UT system executives receive pay raise

Alexa Ura

The University has reduced academic programs and laid off staff during the past three years, but this month the UT System Board of Regents awarded substantial raises to various executives, including all UT presidents.

Seven UT System executive officers and 15 presidents will receive millions of dollars in raises for the 2013 budget year, according to figures obtained by the Austin American-Statesman. Raises range from 1.6 percent to 21.5 percent increases and went into effect Sept. 1.

All UT System presidents received raises ranging from 1.6 percent to 10.8 percent. UT President William Powers Jr. is at the bottom of the list, but he remains the highest paid academic president in the UT System. Powers’ base salary increased to $674,350, according to the figures obtained by the Statesman. His take-home pay totals almost $150,000 more than his base salary.

Ronald DePinho, president of the M.D. Anderson Cancer Center, received a large increase, boosting his salary to $1,845,000 and maintaining his rank as the highest paid UT System president, the Statesman reported. Three presidents of UT health institutions earn more than $1 million.

Michael Redding, president of the Graduate Student Assembly and a Texas Student Media contract employee, said the raises are reminiscent of a corporation’s top-down system and detract from creating a university of the first class.

“Think how many scholarships and fellowships students won’t be getting because System administration has increased their own pay,” Redding said. “The next time System administrators complain about UT’s budget and affordability, they have to look at their own payroll first.”

The raises come on the heels of a new pay-for-performance incentive plan for System executives and presidents passed last month by the Board of Regents. Under the incentive plan, individuals can earn an additional 10 to 15 percent bonus if they meet certain performance goals. The incentive plan will begin in the 2014 budget year.

Jenny LaCoste-Caputo, UT System spokesperson, said UT regents implemented the salary raises after careful deliberation of market research, professional expertise of administrators and comparisons with peer organizations.
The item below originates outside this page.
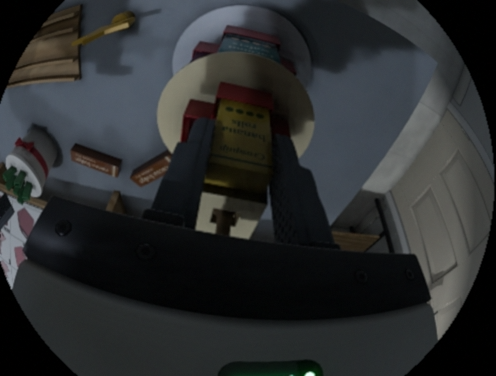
In some cases, the salary increase was an equity issue, she said.

“The restructuring that took place upon Chancellor Francisco Cigarroa’s appointment as chancellor included a reduction in workforce at the UT System administration, which in turn meant some executives saw a significant increase in their scope of work and responsibilities,” LaCoste-Caputo said. “This restructuring, along with initiatives outlined in Chancellor Cigarroa’s Framework for Advancing Excellence, are adding hundreds of millions of dollars of value to the System.”
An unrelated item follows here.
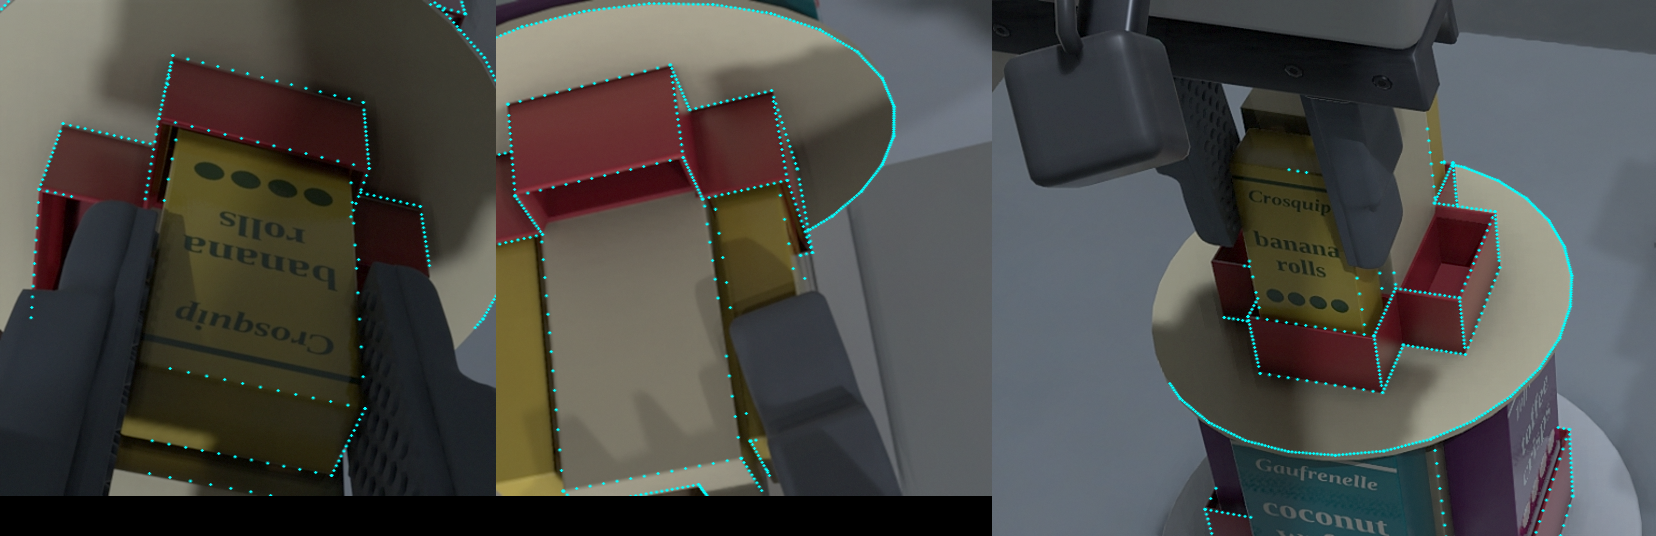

LaCoste-Caputo said individuals who took on significant additional duties and responsibilities and were eligible for a one-time merit salary increase received raises.

Raises were implemented as part of the System’s 2013 budget, which is partially funded through the multibillion-dollar Permanent University Fund. The Permanent University Fund is a state endowment funded by investments of revenue from leases of state-owned land, and UT regents have access to the fund when budgeting for the System.

UT spokesperson Gary Susswein said UT-Austin has worked hard to serve students, maintain academic excellence and improve levels of efficiency despite shrinking state funding and other budget pressures during the past few years.

University colleges and schools reduced or merged academic programs and began staff layoffs in 2009.

Susswein said executive salaries and raises were appropriated through the UT System and not the University. The University implemented an average of 2 percent salary raises for faculty and staff last month by shifting funds within college and department budgets during a five-year planning process.

Michael Morton, president of the Senate of College Councils, said the regents’ decision seems hypocritical.

“You have institutions being told to cut back programs, increase burdens on students and limit opportunities for them, yet at the same time the System is increasing its number of employees and giving substantial pay [raises],” Morton said.

Morton, who has been involved in the “Invest in Texas” campaign, which was created to organize students to lobby the Texas Legislature to adequately fund UT, said cuts to higher education make it difficult for the University to achieve goals and continue to grow with the constant rhetoric of efficiency looming overhead.

“From a perspective where you’re looking from the outside in, this doesn’t seem to match up,” Morton said.